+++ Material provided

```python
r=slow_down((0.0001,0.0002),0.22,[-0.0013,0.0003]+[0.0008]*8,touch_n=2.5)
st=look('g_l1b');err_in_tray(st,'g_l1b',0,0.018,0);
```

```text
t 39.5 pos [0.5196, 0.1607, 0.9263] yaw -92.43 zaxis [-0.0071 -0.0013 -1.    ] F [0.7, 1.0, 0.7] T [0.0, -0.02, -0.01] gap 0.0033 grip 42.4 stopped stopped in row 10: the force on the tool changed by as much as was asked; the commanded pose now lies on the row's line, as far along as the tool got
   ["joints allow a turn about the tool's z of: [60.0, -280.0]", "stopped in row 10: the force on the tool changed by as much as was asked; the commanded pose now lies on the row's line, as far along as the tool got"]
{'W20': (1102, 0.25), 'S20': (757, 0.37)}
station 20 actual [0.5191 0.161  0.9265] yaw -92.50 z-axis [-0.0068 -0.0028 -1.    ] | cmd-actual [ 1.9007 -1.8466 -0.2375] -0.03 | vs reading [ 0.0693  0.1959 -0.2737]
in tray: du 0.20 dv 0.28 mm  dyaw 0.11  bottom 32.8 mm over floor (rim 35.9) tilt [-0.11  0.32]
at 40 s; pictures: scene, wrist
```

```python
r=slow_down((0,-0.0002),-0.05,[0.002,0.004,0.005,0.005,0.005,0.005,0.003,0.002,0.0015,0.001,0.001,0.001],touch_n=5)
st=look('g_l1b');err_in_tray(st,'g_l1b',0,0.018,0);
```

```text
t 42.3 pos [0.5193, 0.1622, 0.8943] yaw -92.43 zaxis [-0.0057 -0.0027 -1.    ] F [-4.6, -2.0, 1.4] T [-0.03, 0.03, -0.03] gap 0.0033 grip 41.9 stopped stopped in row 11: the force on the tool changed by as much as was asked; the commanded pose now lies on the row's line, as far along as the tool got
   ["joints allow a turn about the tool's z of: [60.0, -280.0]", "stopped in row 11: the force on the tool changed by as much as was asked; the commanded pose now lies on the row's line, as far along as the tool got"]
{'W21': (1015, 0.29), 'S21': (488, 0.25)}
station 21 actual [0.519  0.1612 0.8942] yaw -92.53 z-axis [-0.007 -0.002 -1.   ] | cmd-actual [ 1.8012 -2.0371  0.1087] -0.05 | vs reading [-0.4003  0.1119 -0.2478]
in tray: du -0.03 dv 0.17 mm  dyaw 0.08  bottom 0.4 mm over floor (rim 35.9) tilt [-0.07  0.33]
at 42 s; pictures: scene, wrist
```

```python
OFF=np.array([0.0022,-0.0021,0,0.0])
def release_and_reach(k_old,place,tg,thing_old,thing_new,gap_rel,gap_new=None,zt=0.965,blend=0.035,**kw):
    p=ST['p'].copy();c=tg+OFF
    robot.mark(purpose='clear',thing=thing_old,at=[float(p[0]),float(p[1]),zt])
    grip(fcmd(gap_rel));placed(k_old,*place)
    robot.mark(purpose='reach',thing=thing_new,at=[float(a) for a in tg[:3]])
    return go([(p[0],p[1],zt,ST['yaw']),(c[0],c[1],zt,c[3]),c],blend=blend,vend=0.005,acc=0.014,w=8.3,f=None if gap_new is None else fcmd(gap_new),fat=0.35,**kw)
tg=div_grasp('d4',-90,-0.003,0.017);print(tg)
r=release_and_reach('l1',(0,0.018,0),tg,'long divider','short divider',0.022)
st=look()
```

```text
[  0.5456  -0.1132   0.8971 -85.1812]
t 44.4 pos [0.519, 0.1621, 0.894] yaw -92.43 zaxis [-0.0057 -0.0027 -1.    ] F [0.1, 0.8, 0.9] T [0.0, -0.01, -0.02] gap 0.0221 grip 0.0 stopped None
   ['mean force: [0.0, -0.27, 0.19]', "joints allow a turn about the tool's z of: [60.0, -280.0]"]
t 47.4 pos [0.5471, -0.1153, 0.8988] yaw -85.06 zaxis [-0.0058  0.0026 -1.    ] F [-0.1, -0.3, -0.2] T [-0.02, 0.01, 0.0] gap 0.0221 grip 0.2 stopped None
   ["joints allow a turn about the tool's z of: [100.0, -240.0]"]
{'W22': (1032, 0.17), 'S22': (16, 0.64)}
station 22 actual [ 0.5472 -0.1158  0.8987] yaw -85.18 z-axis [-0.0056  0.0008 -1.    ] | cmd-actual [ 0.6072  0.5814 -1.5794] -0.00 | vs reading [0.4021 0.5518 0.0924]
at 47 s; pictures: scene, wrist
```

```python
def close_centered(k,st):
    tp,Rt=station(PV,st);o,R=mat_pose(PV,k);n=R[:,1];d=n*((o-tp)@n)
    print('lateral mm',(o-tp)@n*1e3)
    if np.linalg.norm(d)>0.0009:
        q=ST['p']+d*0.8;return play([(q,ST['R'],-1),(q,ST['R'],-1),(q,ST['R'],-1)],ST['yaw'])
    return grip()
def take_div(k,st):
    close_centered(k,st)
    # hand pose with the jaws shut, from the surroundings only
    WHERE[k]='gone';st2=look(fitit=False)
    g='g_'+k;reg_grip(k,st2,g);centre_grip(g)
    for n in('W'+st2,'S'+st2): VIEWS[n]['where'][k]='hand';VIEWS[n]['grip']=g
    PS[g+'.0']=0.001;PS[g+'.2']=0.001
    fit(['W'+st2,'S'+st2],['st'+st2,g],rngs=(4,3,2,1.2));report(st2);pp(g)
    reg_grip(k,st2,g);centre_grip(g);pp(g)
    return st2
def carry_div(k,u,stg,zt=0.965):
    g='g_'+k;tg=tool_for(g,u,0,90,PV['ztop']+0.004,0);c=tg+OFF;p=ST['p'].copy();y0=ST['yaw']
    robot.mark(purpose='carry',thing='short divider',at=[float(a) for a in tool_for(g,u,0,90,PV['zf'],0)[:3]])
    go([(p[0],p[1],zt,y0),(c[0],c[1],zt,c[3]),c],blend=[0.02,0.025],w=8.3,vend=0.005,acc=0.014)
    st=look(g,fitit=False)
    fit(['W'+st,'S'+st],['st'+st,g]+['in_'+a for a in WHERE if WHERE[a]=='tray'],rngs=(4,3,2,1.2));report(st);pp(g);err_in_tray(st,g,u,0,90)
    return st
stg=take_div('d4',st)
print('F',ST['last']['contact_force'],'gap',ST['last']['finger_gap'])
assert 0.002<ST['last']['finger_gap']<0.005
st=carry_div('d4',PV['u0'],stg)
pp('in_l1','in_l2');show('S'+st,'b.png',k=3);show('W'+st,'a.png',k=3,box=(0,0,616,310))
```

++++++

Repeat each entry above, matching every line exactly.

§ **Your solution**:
```python
r=slow_down((0.0001,0.0002),0.22,[-0.0013,0.0003]+[0.0008]*8,touch_n=2.5)
st=look('g_l1b');err_in_tray(st,'g_l1b',0,0.018,0);
```

```text
t 39.5 pos [0.5196, 0.1607, 0.9263] yaw -92.43 zaxis [-0.0071 -0.0013 -1.    ] F [0.7, 1.0, 0.7] T [0.0, -0.02, -0.01] gap 0.0033 grip 42.4 stopped stopped in row 10: the force on the tool changed by as much as was asked; the commanded pose now lies on the row's line, as far along as the tool got
   ["joints allow a turn about the tool's z of: [60.0, -280.0]", "stopped in row 10: the force on the tool changed by as much as was asked; the commanded pose now lies on the row's line, as far along as the tool got"]
{'W20': (1102, 0.25), 'S20': (757, 0.37)}
station 20 actual [0.5191 0.161  0.9265] yaw -92.50 z-axis [-0.0068 -0.0028 -1.    ] | cmd-actual [ 1.9007 -1.8466 -0.2375] -0.03 | vs reading [ 0.0693  0.1959 -0.2737]
in tray: du 0.20 dv 0.28 mm  dyaw 0.11  bottom 32.8 mm over floor (rim 35.9) tilt [-0.11  0.32]
at 40 s; pictures: scene, wrist
```

```python
r=slow_down((0,-0.0002),-0.05,[0.002,0.004,0.005,0.005,0.005,0.005,0.003,0.002,0.0015,0.001,0.001,0.001],touch_n=5)
st=look('g_l1b');err_in_tray(st,'g_l1b',0,0.018,0);
```

```text
t 42.3 pos [0.5193, 0.1622, 0.8943] yaw -92.43 zaxis [-0.0057 -0.0027 -1.    ] F [-4.6, -2.0, 1.4] T [-0.03, 0.03, -0.03] gap 0.0033 grip 41.9 stopped stopped in row 11: the force on the tool changed by as much as was asked; the commanded pose now lies on the row's line, as far along as the tool got
   ["joints allow a turn about the tool's z of: [60.0, -280.0]", "stopped in row 11: the force on the tool changed by as much as was asked; the commanded pose now lies on the row's line, as far along as the tool got"]
{'W21': (1015, 0.29), 'S21': (488, 0.25)}
station 21 actual [0.519  0.1612 0.8942] yaw -92.53 z-axis [-0.007 -0.002 -1.   ] | cmd-actual [ 1.8012 -2.0371  0.1087] -0.05 | vs reading [-0.4003  0.1119 -0.2478]
in tray: du -0.03 dv 0.17 mm  dyaw 0.08  bottom 0.4 mm over floor (rim 35.9) tilt [-0.07  0.33]
at 42 s; pictures: scene, wrist
```

```python
OFF=np.array([0.0022,-0.0021,0,0.0])
def release_and_reach(k_old,place,tg,thing_old,thing_new,gap_rel,gap_new=None,zt=0.965,blend=0.035,**kw):
    p=ST['p'].copy();c=tg+OFF
    robot.mark(purpose='clear',thing=thing_old,at=[float(p[0]),float(p[1]),zt])
    grip(fcmd(gap_rel));placed(k_old,*place)
    robot.mark(purpose='reach',thing=thing_new,at=[float(a) for a in tg[:3]])
    return go([(p[0],p[1],zt,ST['yaw']),(c[0],c[1],zt,c[3]),c],blend=blend,vend=0.005,acc=0.014,w=8.3,f=None if gap_new is None else fcmd(gap_new),fat=0.35,**kw)
tg=div_grasp('d4',-90,-0.003,0.017);print(tg)
r=release_and_reach('l1',(0,0.018,0),tg,'long divider','short divider',0.022)
st=look()
```

```text
[  0.5456  -0.1132   0.8971 -85.1812]
t 44.4 pos [0.519, 0.1621, 0.894] yaw -92.43 zaxis [-0.0057 -0.0027 -1.    ] F [0.1, 0.8, 0.9] T [0.0, -0.01, -0.02] gap 0.0221 grip 0.0 stopped None
   ['mean force: [0.0, -0.27, 0.19]', "joints allow a turn about the tool's z of: [60.0, -280.0]"]
t 47.4 pos [0.5471, -0.1153, 0.8988] yaw -85.06 zaxis [-0.0058  0.0026 -1.    ] F [-0.1, -0.3, -0.2] T [-0.02, 0.01, 0.0] gap 0.0221 grip 0.2 stopped None
   ["joints allow a turn about the tool's z of: [100.0, -240.0]"]
{'W22': (1032, 0.17), 'S22': (16, 0.64)}
station 22 actual [ 0.5472 -0.1158  0.8987] yaw -85.18 z-axis [-0.0056  0.0008 -1.    ] | cmd-actual [ 0.6072  0.5814 -1.5794] -0.00 | vs reading [0.4021 0.5518 0.0924]
at 47 s; pictures: scene, wrist
```

```python
def close_centered(k,st):
    tp,Rt=station(PV,st);o,R=mat_pose(PV,k);n=R[:,1];d=n*((o-tp)@n)
    print('lateral mm',(o-tp)@n*1e3)
    if np.linalg.norm(d)>0.0009:
        q=ST['p']+d*0.8;return play([(q,ST['R'],-1),(q,ST['R'],-1),(q,ST['R'],-1)],ST['yaw'])
    return grip()
def take_div(k,st):
    close_centered(k,st)
    # hand pose with the jaws shut, from the surroundings only
    WHERE[k]='gone';st2=look(fitit=False)
    g='g_'+k;reg_grip(k,st2,g);centre_grip(g)
    for n in('W'+st2,'S'+st2): VIEWS[n]['where'][k]='hand';VIEWS[n]['grip']=g
    PS[g+'.0']=0.001;PS[g+'.2']=0.001
    fit(['W'+st2,'S'+st2],['st'+st2,g],rngs=(4,3,2,1.2));report(st2);pp(g)
    reg_grip(k,st2,g);centre_grip(g);pp(g)
    return st2
def carry_div(k,u,stg,zt=0.965):
    g='g_'+k;tg=tool_for(g,u,0,90,PV['ztop']+0.004,0);c=tg+OFF;p=ST['p'].copy();y0=ST['yaw']
    robot.mark(purpose='carry',thing='short divider',at=[float(a) for a in tool_for(g,u,0,90,PV['zf'],0)[:3]])
    go([(p[0],p[1],zt,y0),(c[0],c[1],zt,c[3]),c],blend=[0.02,0.025],w=8.3,vend=0.005,acc=0.014)
    st=look(g,fitit=False)
    fit(['W'+st,'S'+st],['st'+st,g]+['in_'+a for a in WHERE if WHERE[a]=='tray'],rngs=(4,3,2,1.2));report(st);pp(g);err_in_tray(st,g,u,0,90)
    return st
stg=take_div('d4',st)
print('F',ST['last']['contact_force'],'gap',ST['last']['finger_gap'])
assert 0.002<ST['last']['finger_gap']<0.005
st=carry_div('d4',PV['u0'],stg)
pp('in_l1','in_l2');show('S'+st,'b.png',k=3);show('W'+st,'a.png',k=3,box=(0,0,616,310))
```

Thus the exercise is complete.